When congenital syphilis is suspected FTA-ABS is required. VDRL often does not demonstrate a positive result in children , therefore is not used in this setting.

Thyroid function tests are indicated if Pendred’s syndrome (congenital defective binding if iodine by the thyroid gland with goiter, and SNHL) is suspected.

Protein found in the urine during routine urinalysis should alert one to the possibility if Alport’s (hereditary nephritis and progressive SNHL) or Muckle-Wells syndrome (nephritis with urticaria and deafness). Urinary examination can also be helpful if metabolic or mucopolysaccharide abnormality is suspected. Dermatan sulfate and heparan sulfate are detected in Hunter’s and Hurler’s syndromes.

C. Radiologic Examination. CT examination does not play a significant role in the examination of children under six years of age with stable SNHL in the absence of other findings.

CT examination is probably most useful in the following situations: progression (or sudden deterioration) of SNHL; presence of vertigo; family history or suspicion of Neurofibromatosis Type II (although MRI is now considered superior in the evaluation of acoustic neuroma); or suspicion of perilymphatic fistula. If perilymph fistula is suspected CT may be helpful to demonstrate abnormalities within the otic capsule or a widely patent cochlear aqueduct, both of which are known to be associated with perilymph fistula.

CT examination of the mastoids can be helpful in determining whether or not a cholesteatoma is present and in assessing the extent of bone erosion involving the lateral wall of the epitympanum(scutum) and of the ossicles. CT is also essential in evaluating EAC atresia to determine the status of the ossicular chain and in assessing the suitability of the given ear for reconstructive surgery.

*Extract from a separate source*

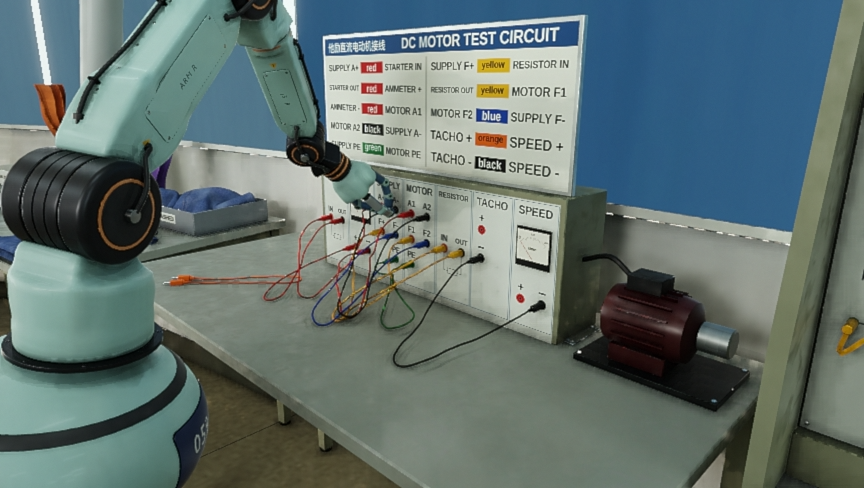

D. Referrals or special testing.1. ECG. Prolonged Qt interval when associated with syncopal episodes and congenital SNHL is indicative of Jervell and Lange -Neilson syndrome. Routine ECG is probably not warranted in the absence of history of syncopal episodes.

2. Ophthalmology consult. Usher’s syndrome is characterized by a multitude of progressive sensory defects including retinitis pigmintosa (RP) and congenital SNHL. A test for RP is electroretinography. It may be difficult to perform in young children. An ophalmologist skilled in examining young children should be able to make the diagnosis with or without the ERG results. Suspicion of the diagnosis warrants a consultation. Early treatment is essential in minimizing morbidity. Routine ophthalmologic consultation is not necessary.

3. Vestibular testing. It is advisable to test vestibular function in children with SNHL who have difficulty walking, or have difficulty maintaining their equilibrium. Many syndromes have been associated with aberrations in vestibular tests, and therefore aberrations are not specific. Testing is used to localize the cause of the symptoms to the vestibular system. Tests of vestibular function appropriate for children include: caloric tests, torsional swing, rotational chair, electroposturography and ENG. ENG can be performed on children younger than six.

V. CARE A multitude of treatment options exist for the multitude of problems that exist under this very broad heading. What can be summarized of all situations is that a long term treatment plan must be constructed and followed, if morbidity is to be minimized.